Ultimately I had to edit my workflow with clear instructions to never click the desktop icon, never open the Windows Start menu, and avoid using other methods to open Obsidian outside of the taskbar. I also had to lay out explicit guidance to look for a purple crystal icon that appears next to other icons in the taskbar. All told, I spent about 20 minutes troubleshooting this tiny routine that mostly involved minimizing some windows and clicking a button.
Vy does have an alternative “Watch and repeat” tool for creating workflows, in which it records your screen while you perform the desired steps. But this was even less reliable in my experience. When I tried setting up my Obsidian automation this way, Vy didn’t minimize any of my open windows and instead just moved its own app to the middle of the screen.
It raises some privacy and security concerns
Watching Vy take persistent screenshots of my desktop was also a reminder of how much personal info could wind up on Vercept’s servers. Every time Vy takes a screenshot, it captures everything on your screen, even if it’s unrelated to the task.
Until I started asking Vercept about its data retention policies, the company did not publish them on its website. Vercept now says it keeps screenshots for six months unless you delete the underlying chat manually. Either way, it keeps data for up to 30 days for safety purposes.
Ehsani says it doesn’t capture screenshots when Vy isn’t actively working on a task, and doesn’t perform any post-processing on screenshot contents. Still, a few people at Vercept have full access to users’ data, including their screenshots.
“There is a trade-off here,” Ehsani acknowledges.
As with any agentic AI system, Vy risks making users vulnerable to prompt injection attacks, in which an attacker hides malicious instructions in web pages, emails, or calendar invites. Vercept says it has some ways to mitigate this—for instance, by instructing Vy to watch for signs of malicious behavior—but no AI system has a foolproof answer to this problem yet.
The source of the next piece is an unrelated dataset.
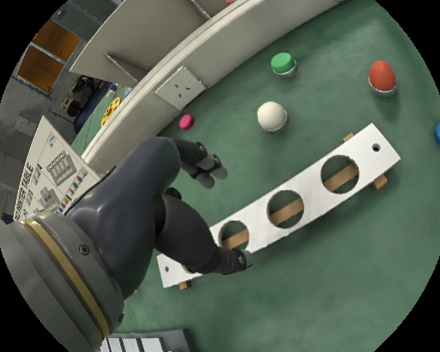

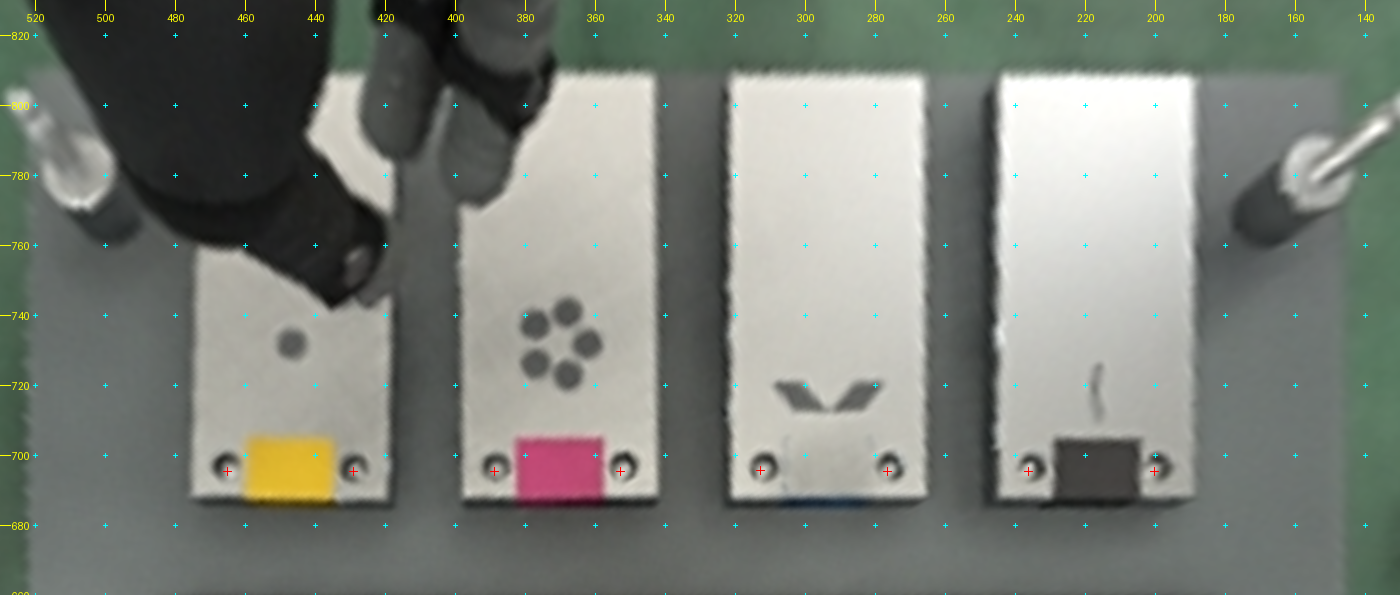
It seems inevitable anyway
Despite the potential problems and limitations, AI agents that control your devices are coming. Microsoft already has a mode for its Copilot Windows assistant that can scan what’s on your screen and provide guidance, and it’s testing a “Copilot Actions” feature that can perform tasks on your behalf.
Other developers are also pursuing this idea. Github is full of experimental AI control projects, and commercial alternatives include NeuralAgent and Screenpipe. Vercept is notable among these efforts for having raised a $16 million seed round in January, with backers including former Google CEO Eric Schmidt and DeepMind Chief Scientist Jeff Dean.
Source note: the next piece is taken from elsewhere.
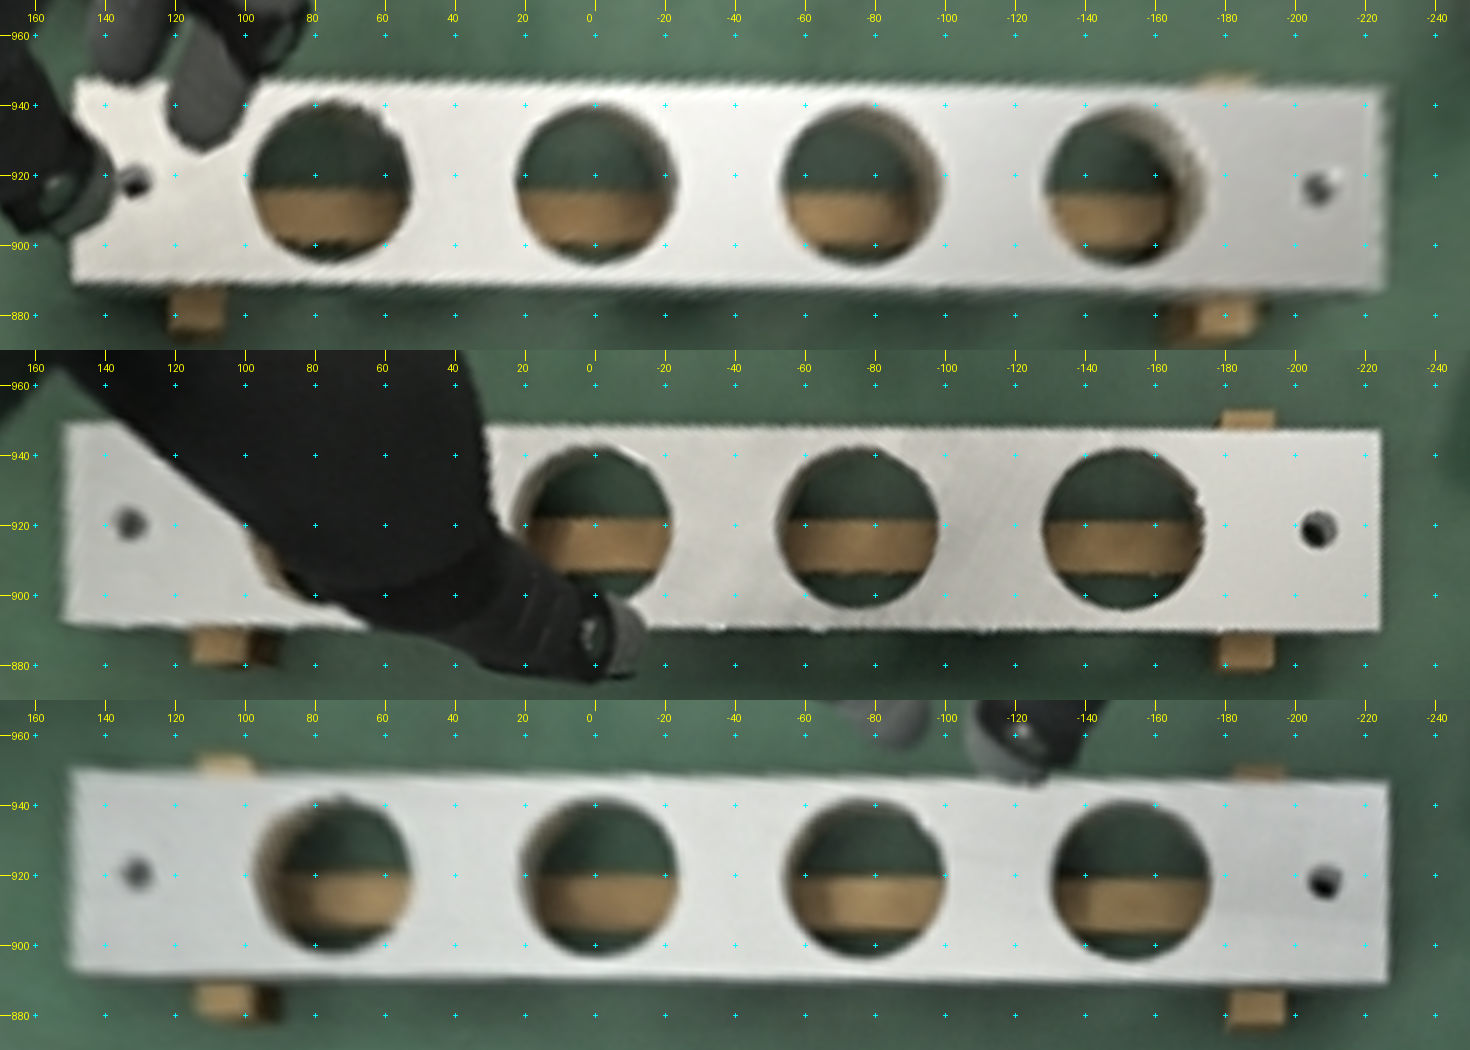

Ehsani says the goal is to expand beyond just a single computer. An Android app is also in the works, and she hopes that you’ll eventually be able to give Vy instructions on your phone and have it carry the actions out on your computer, or vice versa. “One of our main visions is getting rid of mouse, keyboard, and touchscreens altogether,” Ehsani says.
For now, at least, the natural speed at which humans can click around a desktop gives them the edge.